Dikilitaş is a neighbourhood in the municipality and district of Akdeniz, Mersin Province, Turkey. Its population is 1,069 (2022). It takes its name from an ancient Assyrian monument.

==Geography==
Both the settlement and the monument are in Mersin municipality area. But the monument is secluded in the citrus gardens at about . The road from the city center to the monument is about 12 km. The settlement is situated slightly to the north of the monument.

==History==
In Turkish Dikilitaş means obelisk.

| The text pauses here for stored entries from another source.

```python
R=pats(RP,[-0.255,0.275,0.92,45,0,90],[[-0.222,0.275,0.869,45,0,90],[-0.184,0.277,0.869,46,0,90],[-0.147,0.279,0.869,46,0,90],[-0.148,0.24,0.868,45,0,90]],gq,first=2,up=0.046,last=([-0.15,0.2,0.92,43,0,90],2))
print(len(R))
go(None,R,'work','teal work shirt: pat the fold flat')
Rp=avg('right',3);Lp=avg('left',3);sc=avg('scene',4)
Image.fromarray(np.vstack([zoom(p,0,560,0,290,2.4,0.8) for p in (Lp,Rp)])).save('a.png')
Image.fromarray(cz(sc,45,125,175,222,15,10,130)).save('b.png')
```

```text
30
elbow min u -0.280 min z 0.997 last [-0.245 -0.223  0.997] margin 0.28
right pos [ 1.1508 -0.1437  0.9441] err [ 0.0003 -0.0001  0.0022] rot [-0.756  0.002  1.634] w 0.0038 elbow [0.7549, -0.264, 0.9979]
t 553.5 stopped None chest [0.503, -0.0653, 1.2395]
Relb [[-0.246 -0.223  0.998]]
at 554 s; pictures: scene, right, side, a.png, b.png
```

Dikilitaş in Mersin was a triumph monument erected by the Assyrian king Sennacherib after his victory against Dorians in 696 BC. When erected, the monument was on the ancient road to Tarsus and probably located in the urban fabric of the ancient city of Anchiale.

==Technical details==
The monument is actually a rectangular conglomerate 15 m high, with a base area of 4 × 2 m^{2} (6 × 12 ft^{2}). Its marble cover (and possibly the sculpture on the monument) have since been ruined.

==A legend==
According to a popular legend there were two struggling families one in Tarsus and the other in Silifke. The families made peace and the daughter of the Tarsus family and the son of the Silifke family got married. But after the bride’s brother died of natural causes in Silifke, the head of the Silifke family travelled to Tarsus to deliver the bad news. However, before reaching to Tarsus he met with the head of the Tarsus family on the spot where the monument is. The monument was erected by the grieving father.